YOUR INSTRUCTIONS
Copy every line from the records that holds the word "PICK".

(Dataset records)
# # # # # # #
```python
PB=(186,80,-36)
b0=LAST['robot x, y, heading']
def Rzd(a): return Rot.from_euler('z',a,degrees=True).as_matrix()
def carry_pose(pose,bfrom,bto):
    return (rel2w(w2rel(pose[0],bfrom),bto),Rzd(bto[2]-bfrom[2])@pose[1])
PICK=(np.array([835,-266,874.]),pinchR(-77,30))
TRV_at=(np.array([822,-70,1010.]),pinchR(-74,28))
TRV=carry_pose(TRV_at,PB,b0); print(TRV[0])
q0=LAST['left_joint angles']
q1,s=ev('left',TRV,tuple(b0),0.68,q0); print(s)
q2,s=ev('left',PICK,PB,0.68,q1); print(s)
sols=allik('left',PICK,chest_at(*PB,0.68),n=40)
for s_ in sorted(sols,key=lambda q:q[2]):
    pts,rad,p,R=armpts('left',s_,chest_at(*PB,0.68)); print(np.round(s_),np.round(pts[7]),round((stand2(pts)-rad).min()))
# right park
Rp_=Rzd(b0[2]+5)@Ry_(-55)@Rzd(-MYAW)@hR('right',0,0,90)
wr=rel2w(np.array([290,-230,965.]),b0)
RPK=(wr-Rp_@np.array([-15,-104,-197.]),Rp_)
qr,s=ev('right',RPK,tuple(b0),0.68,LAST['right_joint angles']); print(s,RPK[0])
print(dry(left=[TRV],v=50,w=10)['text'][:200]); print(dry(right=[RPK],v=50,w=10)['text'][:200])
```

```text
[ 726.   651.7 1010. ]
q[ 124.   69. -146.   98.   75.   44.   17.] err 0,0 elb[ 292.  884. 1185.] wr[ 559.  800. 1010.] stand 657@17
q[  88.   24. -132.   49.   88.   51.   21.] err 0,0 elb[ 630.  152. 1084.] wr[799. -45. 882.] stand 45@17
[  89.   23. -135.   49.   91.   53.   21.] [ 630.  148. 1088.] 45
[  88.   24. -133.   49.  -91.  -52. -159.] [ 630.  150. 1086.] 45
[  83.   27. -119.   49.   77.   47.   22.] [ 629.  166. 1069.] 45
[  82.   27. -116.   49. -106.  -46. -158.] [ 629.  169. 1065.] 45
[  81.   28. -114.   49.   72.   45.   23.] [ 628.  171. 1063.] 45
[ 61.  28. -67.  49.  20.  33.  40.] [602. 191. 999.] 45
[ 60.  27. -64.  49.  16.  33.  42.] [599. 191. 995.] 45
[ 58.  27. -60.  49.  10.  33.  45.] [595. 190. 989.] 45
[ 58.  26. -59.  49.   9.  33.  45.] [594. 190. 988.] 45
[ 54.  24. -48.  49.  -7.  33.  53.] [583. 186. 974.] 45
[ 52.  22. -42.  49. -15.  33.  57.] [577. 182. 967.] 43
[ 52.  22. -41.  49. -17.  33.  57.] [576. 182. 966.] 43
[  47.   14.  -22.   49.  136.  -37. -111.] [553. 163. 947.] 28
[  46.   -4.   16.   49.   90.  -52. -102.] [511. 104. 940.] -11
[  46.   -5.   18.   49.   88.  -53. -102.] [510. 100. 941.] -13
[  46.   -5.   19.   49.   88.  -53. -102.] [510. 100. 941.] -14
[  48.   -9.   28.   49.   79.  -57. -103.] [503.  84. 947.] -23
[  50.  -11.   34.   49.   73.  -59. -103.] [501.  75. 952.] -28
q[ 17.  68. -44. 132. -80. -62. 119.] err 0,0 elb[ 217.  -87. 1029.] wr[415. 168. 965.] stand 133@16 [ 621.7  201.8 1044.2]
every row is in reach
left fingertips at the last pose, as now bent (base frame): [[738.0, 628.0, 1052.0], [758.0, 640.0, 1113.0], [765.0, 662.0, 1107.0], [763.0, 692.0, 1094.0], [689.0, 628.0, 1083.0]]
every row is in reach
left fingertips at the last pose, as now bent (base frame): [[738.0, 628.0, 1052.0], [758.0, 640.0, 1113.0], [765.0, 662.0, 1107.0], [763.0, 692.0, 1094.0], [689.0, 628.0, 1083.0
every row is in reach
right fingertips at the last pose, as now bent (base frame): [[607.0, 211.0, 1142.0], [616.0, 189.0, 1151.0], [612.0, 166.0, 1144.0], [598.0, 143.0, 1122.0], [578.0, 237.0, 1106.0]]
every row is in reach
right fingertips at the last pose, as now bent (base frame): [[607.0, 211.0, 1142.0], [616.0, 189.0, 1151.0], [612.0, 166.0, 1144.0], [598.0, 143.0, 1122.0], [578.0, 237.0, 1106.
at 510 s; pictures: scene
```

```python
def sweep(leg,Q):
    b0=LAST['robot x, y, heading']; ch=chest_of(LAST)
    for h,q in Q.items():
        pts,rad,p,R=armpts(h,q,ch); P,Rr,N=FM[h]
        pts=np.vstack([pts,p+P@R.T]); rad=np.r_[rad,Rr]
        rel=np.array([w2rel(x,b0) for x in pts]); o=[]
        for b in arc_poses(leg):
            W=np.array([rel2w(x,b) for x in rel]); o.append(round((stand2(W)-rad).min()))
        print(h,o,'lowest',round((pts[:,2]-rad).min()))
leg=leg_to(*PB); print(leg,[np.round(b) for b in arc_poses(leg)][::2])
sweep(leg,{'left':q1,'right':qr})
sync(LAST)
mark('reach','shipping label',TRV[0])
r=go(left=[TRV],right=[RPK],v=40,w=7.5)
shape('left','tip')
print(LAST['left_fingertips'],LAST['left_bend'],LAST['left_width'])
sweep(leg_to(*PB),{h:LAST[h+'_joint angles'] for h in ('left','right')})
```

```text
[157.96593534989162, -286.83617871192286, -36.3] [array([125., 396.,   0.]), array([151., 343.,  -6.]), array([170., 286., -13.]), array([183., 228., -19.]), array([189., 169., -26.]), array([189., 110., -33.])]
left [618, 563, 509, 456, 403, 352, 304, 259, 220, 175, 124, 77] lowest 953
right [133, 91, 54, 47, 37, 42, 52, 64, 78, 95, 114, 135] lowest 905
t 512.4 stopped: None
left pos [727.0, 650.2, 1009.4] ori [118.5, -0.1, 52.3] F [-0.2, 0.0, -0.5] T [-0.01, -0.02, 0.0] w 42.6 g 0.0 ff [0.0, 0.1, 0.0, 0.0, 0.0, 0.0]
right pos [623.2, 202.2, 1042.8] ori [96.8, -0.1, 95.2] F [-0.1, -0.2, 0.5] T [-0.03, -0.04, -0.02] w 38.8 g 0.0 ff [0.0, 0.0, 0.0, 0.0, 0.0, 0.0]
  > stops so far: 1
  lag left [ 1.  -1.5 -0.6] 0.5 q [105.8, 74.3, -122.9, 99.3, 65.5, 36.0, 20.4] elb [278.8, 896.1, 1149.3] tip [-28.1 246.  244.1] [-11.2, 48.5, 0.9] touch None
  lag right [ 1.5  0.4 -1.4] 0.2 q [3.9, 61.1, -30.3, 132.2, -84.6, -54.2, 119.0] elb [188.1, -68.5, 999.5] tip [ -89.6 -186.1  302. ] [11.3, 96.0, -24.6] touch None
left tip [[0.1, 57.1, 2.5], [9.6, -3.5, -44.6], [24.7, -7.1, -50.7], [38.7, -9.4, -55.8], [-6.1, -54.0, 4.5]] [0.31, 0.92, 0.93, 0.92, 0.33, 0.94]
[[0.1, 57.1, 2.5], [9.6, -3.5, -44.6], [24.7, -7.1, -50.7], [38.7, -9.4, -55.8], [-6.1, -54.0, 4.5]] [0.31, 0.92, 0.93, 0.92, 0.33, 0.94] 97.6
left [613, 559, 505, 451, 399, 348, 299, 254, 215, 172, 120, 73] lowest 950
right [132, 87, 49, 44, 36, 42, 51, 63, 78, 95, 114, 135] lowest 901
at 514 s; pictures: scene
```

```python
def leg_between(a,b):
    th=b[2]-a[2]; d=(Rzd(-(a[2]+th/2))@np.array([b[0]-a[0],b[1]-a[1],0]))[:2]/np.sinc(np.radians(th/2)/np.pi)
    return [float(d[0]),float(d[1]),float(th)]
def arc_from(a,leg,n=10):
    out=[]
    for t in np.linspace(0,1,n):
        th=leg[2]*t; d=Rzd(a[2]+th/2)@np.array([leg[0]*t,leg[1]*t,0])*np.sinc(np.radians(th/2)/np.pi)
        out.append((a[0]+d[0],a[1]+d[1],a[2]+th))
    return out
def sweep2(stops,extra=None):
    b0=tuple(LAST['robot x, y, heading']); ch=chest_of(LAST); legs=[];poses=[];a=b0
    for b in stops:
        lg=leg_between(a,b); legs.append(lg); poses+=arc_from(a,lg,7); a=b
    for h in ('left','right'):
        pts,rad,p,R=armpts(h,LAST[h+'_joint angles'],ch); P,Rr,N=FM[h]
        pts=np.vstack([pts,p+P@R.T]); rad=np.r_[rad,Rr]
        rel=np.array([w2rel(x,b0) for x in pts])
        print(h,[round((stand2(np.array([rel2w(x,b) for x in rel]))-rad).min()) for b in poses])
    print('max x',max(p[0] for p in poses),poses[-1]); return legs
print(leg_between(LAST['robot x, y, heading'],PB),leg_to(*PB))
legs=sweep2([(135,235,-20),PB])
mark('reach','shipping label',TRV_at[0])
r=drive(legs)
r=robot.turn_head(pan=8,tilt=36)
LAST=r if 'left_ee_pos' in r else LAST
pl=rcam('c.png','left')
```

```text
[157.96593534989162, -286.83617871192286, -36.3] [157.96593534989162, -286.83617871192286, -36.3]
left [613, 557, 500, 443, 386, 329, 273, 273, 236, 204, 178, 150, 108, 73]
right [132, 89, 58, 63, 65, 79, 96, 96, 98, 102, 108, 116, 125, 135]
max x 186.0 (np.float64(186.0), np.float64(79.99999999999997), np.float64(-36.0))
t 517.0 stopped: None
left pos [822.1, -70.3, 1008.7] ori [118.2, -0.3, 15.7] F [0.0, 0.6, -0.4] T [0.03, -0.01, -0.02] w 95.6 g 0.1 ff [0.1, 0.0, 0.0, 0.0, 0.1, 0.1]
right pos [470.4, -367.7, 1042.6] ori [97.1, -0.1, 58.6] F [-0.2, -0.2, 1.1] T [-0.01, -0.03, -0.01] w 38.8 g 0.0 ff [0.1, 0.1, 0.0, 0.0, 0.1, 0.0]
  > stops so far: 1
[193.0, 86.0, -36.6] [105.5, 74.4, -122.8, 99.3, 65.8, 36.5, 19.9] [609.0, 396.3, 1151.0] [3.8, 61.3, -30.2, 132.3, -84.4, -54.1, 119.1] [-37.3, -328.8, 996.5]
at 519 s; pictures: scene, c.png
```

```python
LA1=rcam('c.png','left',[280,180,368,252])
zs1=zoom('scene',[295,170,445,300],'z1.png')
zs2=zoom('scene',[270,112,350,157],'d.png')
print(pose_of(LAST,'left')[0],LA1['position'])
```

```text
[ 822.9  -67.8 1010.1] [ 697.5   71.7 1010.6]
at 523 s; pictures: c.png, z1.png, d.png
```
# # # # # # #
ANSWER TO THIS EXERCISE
PICK=(np.array([835,-266,874.]),pinchR(-77,30))
q2,s=ev('left',PICK,PB,0.68,q1); print(s)
sols=allik('left',PICK,chest_at(*PB,0.68),n=40)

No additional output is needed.